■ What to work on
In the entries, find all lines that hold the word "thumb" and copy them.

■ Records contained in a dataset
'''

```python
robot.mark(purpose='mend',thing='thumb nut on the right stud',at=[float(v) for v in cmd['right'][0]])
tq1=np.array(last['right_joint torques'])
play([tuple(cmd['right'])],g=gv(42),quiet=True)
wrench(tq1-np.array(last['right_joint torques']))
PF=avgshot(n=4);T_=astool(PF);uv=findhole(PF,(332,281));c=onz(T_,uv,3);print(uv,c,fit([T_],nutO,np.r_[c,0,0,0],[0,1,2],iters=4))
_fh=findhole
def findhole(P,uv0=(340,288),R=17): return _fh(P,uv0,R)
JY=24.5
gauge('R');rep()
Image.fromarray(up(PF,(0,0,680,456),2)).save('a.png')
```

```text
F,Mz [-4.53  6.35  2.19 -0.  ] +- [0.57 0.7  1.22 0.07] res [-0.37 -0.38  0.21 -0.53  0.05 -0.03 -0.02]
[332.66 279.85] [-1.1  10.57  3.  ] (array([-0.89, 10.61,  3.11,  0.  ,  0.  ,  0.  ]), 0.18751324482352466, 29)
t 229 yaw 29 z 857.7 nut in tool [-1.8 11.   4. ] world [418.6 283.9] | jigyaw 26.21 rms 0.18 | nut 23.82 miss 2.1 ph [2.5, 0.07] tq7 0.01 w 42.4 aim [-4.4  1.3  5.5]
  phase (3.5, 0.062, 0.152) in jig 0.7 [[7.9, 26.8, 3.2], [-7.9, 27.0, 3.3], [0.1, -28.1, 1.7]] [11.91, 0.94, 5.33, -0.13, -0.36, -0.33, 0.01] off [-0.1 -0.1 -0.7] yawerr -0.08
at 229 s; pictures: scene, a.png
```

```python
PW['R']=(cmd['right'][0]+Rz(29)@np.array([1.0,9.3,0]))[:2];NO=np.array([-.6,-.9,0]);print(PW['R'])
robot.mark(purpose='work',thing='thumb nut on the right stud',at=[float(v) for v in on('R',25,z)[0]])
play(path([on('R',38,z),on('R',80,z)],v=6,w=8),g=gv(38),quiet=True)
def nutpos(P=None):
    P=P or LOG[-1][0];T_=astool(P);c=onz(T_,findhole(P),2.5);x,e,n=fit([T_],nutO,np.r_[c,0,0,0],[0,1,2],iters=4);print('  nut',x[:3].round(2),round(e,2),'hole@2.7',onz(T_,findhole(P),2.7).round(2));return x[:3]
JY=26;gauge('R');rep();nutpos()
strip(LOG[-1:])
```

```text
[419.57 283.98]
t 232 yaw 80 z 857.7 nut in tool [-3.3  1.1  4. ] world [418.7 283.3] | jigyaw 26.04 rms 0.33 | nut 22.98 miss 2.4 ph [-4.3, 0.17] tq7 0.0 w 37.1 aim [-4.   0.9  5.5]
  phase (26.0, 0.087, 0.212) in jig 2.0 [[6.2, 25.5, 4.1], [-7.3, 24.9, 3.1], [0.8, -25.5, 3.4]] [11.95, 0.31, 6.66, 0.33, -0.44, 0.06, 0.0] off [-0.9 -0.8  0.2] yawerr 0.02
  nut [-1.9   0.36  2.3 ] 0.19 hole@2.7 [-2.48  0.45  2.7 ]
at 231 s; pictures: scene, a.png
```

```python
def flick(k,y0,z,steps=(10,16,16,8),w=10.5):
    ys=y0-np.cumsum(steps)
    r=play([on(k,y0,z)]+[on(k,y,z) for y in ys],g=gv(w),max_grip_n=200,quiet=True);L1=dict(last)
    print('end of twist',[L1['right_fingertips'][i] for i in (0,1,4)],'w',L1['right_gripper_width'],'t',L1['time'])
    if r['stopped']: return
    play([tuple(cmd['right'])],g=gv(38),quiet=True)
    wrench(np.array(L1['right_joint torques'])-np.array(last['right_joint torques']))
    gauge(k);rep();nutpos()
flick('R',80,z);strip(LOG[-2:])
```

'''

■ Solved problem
robot.mark(purpose='mend',thing='thumb nut on the right stud',at=[float(v) for v in cmd['right'][0]])
robot.mark(purpose='work',thing='thumb nut on the right stud',at=[float(v) for v in on('R',25,z)[0]])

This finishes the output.